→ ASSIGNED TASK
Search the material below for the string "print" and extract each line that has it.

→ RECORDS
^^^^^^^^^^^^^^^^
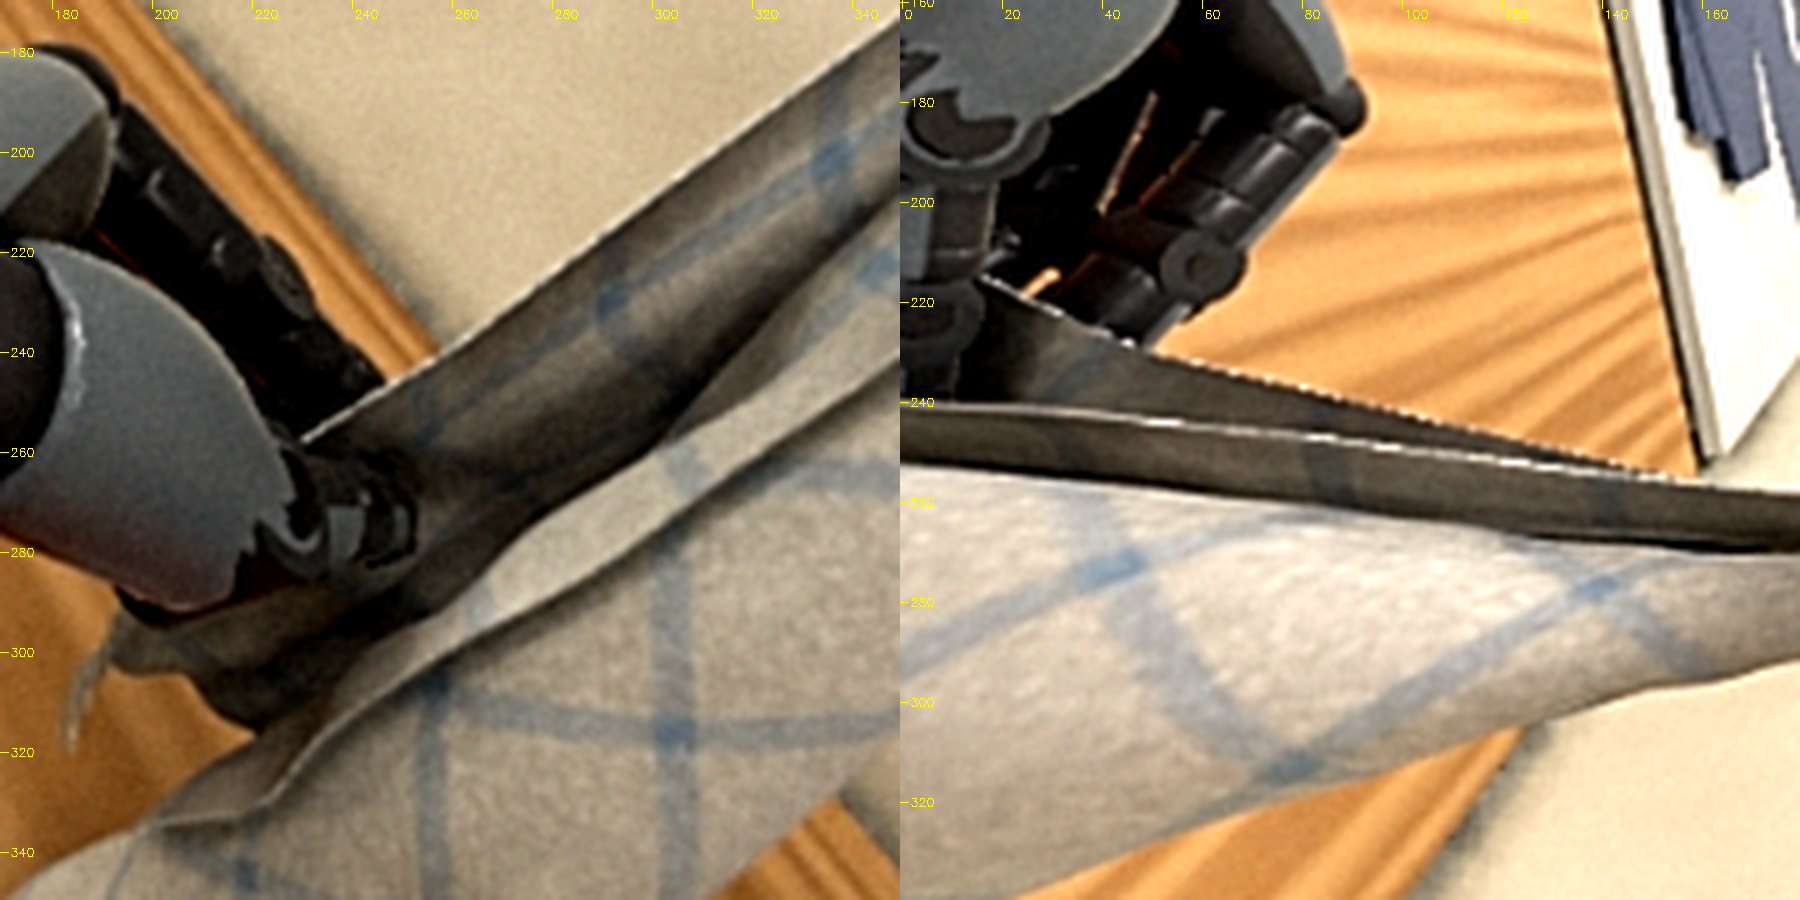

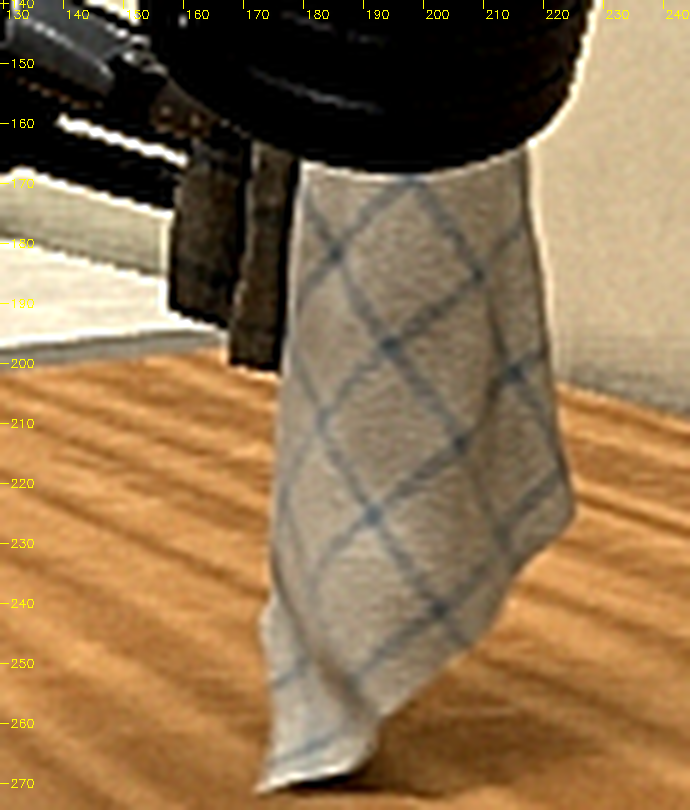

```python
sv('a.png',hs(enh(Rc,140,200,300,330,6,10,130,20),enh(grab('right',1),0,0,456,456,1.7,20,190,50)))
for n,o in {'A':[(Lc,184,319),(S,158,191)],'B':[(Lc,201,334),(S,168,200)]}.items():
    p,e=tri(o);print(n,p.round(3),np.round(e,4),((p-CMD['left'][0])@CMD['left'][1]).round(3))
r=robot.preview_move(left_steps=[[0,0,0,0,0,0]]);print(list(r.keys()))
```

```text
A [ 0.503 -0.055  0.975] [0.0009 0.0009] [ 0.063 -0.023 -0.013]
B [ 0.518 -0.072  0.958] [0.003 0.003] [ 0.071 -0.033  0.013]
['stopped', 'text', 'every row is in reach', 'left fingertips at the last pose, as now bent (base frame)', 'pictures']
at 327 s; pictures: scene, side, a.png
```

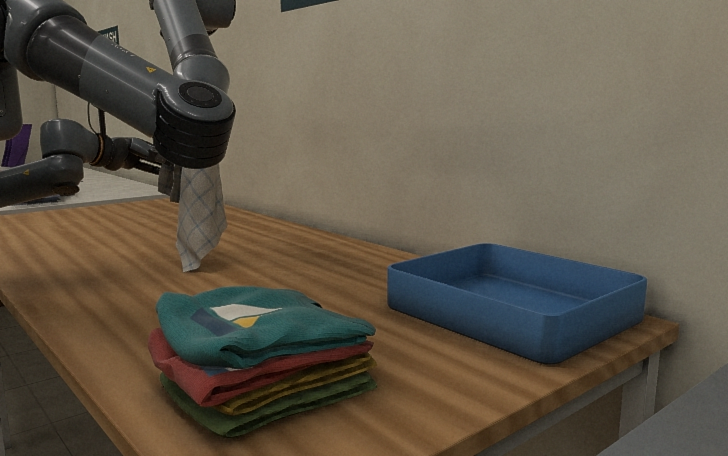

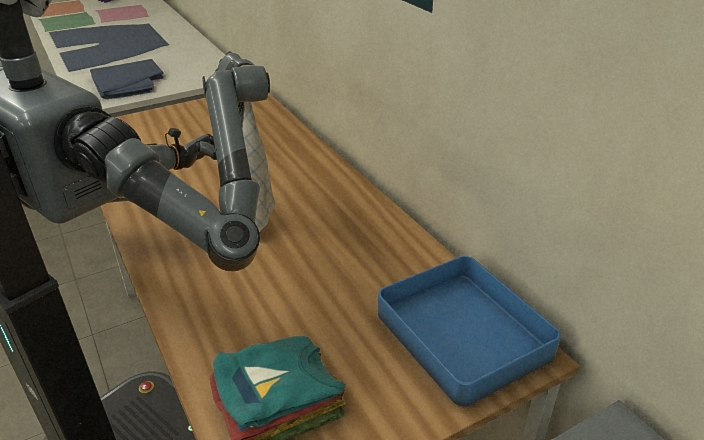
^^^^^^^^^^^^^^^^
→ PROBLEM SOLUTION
    p,e=tri(o);print(n,p.round(3),np.round(e,4),((p-CMD['left'][0])@CMD['left'][1]).round(3))
r=robot.preview_move(left_steps=[[0,0,0,0,0,0]]);print(list(r.keys()))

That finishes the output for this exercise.